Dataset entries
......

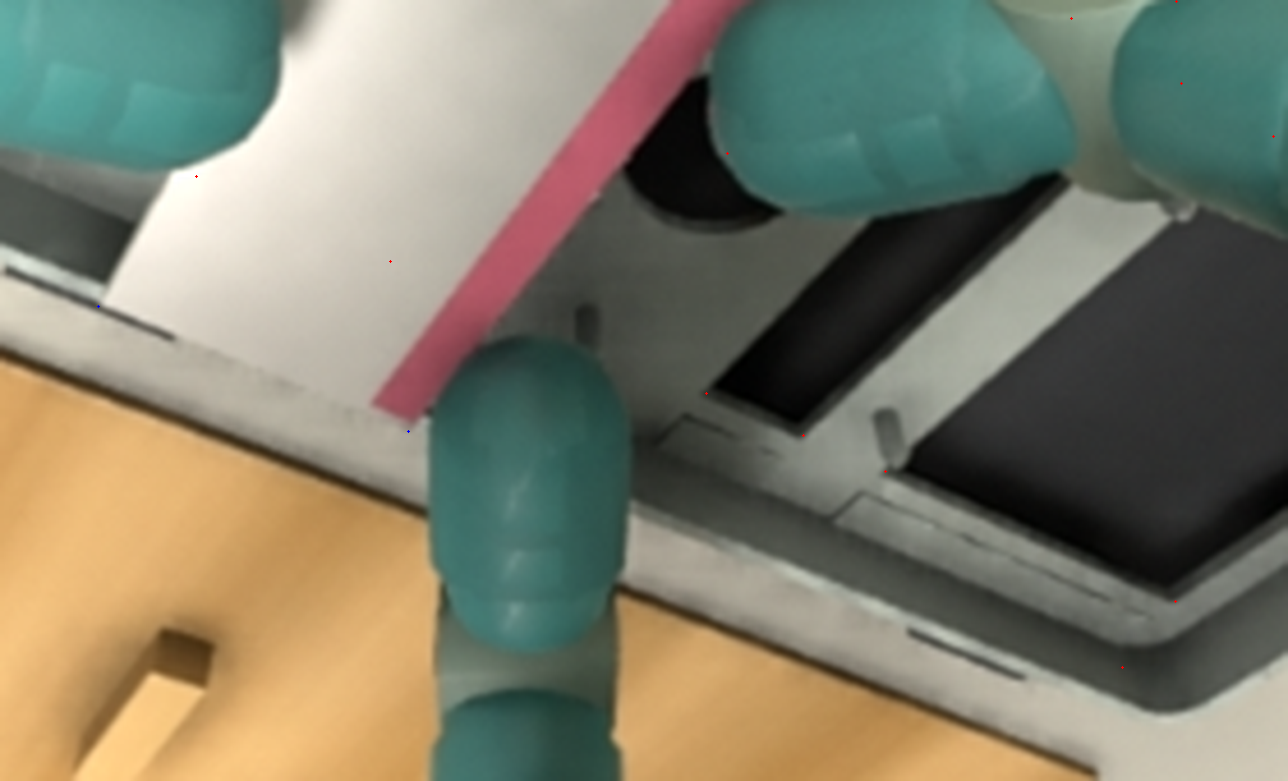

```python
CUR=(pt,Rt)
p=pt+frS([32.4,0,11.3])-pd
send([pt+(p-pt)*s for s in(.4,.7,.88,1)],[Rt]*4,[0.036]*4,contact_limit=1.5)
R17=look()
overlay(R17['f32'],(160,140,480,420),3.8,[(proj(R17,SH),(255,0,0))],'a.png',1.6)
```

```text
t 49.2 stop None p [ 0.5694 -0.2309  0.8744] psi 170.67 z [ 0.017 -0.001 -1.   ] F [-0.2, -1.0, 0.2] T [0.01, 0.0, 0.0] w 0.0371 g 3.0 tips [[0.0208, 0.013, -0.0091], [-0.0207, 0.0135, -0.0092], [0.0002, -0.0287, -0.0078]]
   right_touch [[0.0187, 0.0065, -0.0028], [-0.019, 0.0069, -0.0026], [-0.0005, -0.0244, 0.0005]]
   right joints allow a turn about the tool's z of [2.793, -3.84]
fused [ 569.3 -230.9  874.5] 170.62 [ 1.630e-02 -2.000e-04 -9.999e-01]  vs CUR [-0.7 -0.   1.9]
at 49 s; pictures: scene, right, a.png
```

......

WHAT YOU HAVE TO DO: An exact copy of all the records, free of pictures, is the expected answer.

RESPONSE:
```python
CUR=(pt,Rt)
p=pt+frS([32.4,0,11.3])-pd
send([pt+(p-pt)*s for s in(.4,.7,.88,1)],[Rt]*4,[0.036]*4,contact_limit=1.5)
R17=look()
overlay(R17['f32'],(160,140,480,420),3.8,[(proj(R17,SH),(255,0,0))],'a.png',1.6)
```

```text
t 49.2 stop None p [ 0.5694 -0.2309  0.8744] psi 170.67 z [ 0.017 -0.001 -1.   ] F [-0.2, -1.0, 0.2] T [0.01, 0.0, 0.0] w 0.0371 g 3.0 tips [[0.0208, 0.013, -0.0091], [-0.0207, 0.0135, -0.0092], [0.0002, -0.0287, -0.0078]]
   right_touch [[0.0187, 0.0065, -0.0028], [-0.019, 0.0069, -0.0026], [-0.0005, -0.0244, 0.0005]]
   right joints allow a turn about the tool's z of [2.793, -3.84]
fused [ 569.3 -230.9  874.5] 170.62 [ 1.630e-02 -2.000e-04 -9.999e-01]  vs CUR [-0.7 -0.   1.9]
at 49 s; pictures: scene, right, a.png
```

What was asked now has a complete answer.